Pfizer’s analysis partnership with Sangamo Therapeutics produced a hemophilia A gene remedy that reached FDA discussions a few regulatory submission. That’s so far as the alliance will go. Pfizer is terminating the seven-year-old pact, a transfer that comes earlier than the pharmaceutical large should pay pricey milestone funds for a product with unsure business prospects.
In response to Sangamo, Pfizer mentioned the termination displays its resolution to not go ahead with regulatory submissions for the hemophilia A gene remedy, giroctocogene fitelparvovec. The termination was introduced after Monday’s market shut. When the termination takes impact in April, Sangamo will regain all rights to the gene remedy. The Richmond, California-based biotech mentioned it nonetheless goals to advance this system and can discover all choices, together with searching for a brand new collaboration companion to take the remedy by way of regulatory assessment and commercialization.

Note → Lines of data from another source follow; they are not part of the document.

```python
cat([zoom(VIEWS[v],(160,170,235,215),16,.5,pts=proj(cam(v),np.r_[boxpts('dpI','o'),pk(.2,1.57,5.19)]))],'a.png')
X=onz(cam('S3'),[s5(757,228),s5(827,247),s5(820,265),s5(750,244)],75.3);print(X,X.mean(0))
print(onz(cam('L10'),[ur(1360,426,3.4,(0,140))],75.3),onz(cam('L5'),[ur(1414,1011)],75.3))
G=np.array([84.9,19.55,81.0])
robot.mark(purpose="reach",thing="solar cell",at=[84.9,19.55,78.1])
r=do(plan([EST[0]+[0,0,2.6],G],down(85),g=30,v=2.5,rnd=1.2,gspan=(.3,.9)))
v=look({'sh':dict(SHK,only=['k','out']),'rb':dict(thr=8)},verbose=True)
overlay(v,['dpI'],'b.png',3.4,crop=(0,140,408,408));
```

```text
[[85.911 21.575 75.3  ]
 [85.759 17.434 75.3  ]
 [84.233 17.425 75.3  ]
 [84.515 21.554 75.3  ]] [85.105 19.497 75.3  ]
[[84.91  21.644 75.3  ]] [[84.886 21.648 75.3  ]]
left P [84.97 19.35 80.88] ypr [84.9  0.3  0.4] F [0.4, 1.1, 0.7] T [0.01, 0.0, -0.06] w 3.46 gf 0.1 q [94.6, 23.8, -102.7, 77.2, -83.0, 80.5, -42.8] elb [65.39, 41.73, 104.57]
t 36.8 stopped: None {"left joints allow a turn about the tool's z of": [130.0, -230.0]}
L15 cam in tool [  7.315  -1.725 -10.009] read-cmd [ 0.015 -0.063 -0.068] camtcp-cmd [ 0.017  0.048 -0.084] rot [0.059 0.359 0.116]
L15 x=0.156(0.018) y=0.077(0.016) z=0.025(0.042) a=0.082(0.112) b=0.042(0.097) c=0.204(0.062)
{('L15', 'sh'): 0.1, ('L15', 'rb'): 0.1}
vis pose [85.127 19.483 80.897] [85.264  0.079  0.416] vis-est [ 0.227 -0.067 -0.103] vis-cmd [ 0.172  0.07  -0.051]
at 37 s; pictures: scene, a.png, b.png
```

Giroctocogene fitelparvovec is a functioning model of the gene that codes for issue VIII, the clotting protein that’s poor in hemophilia A sufferers. The one-time remedy is meant to allow sufferers to supply issue VIII, bringing that protein nearer to regular ranges. Beneath the collaboration settlement signed in 2017, Sangamo was answerable for Part 1/2 growth of the gene remedy. Pfizer’s accountability spanned late-stage growth, regulatory submissions, and commercialization.
This previous summer season, Pfizer reported preliminary Part 3 outcomes exhibiting the gene remedy led to statistically vital reductions in annualized bleeding charges by way of 15 months. The pharma large mentioned it deliberate to fulfill with regulators. In response to Sangamo, Pfizer had mentioned it anticipated U.S. and European regulatory submissions would occur in early 2025. As just lately as final month, Pfizer indicated it was discussing the information with regulators.
Hemophilia gene therapies have made it by way of regulatory assessment. Pfizer did it earlier this 12 months, profitable FDA approval for Beqvez, a hemophilia B gene remedy that was licensed from Spark Therapeutics. However commercializing dear hemophilia gene therapies has confirmed to be troublesome. For sufferers who can handle hemophilia with infusions of clotting proteins or power dosing of sure medication, one-time remedy from gene remedy has been a troublesome promote. Newer hemophilia medication are getting into the market, giving sufferers much more decisions. Pfizer has certainly one of them with Hympavzi, a once-weekly injectable drug accepted by the FDA in October for each hemophilia A and B.
The commercialization challenges going through hemophilia gene therapies are forcing corporations to make onerous decisions. Lackluster gross sales of Roctavian, a BioMarin Pharmaceutical gene remedy for hemophilia A accepted final 12 months, have led that firm to discover choices together with divestiture of the product. Now Pfizer has determined to not proceed with Sangamo’s hemophilia A gene remedy.
Beneath the gene remedy alliance, Sangamo acquired $70 million up entrance. In response to the biotech’s monetary studies, it had acquired $55 million in milestone funds to this point. As much as $220 million in extra milestone funds remained excellent. Sangamo was relying on the Pfizer funds for its survival.
Collaborations with Novartis and Biogen ended final 12 months, main Sangamo to implement a company restructuring and layoffs. Sangamo has since inked offers with Genentech and Astellas Pharma, however these agreements include small upfront funds and milestones that could be years away. In its monetary studies, Sangamo mentioned it has explored the potential of submitting for chapter safety. The corporate’s money place as of Sept. 30 was $39.2 million, based on its report for the third quarter of 2024. Sangamo mentioned it anticipated to have sufficient money to final solely into the primary quarter of 2025.
Sangamo wants money to help its pipeline of neurology genomic medicines, together with a gene remedy for Fabry illness. In October, the FDA confirmed to the corporate that Part 1/2 knowledge can be enough to help a regulatory submission beneath the accelerated approval pathway. The corporate deliberate a submission for the second half of 2025.
Within the announcement of the Pfizer termination, Sangamo mentioned it believes it may chart a path ahead for its packages, however the firm acknowledged that extra funding is important for advancing every of them, together with the hemophilia A gene remedy. In a ready assertion, Sangamo CEO Sandy Macrae mentioned the corporate was shocked and disillusioned by Pfizer’s resolution to finish the collaboration so near the anticipated regulatory submissions.
“We’re dedicated to exploring the optimum path ahead for this essential remedy, together with searching for the correct companion with the main target and understanding of the genomic medication business surroundings to deliver this medication to sufferers,” he mentioned.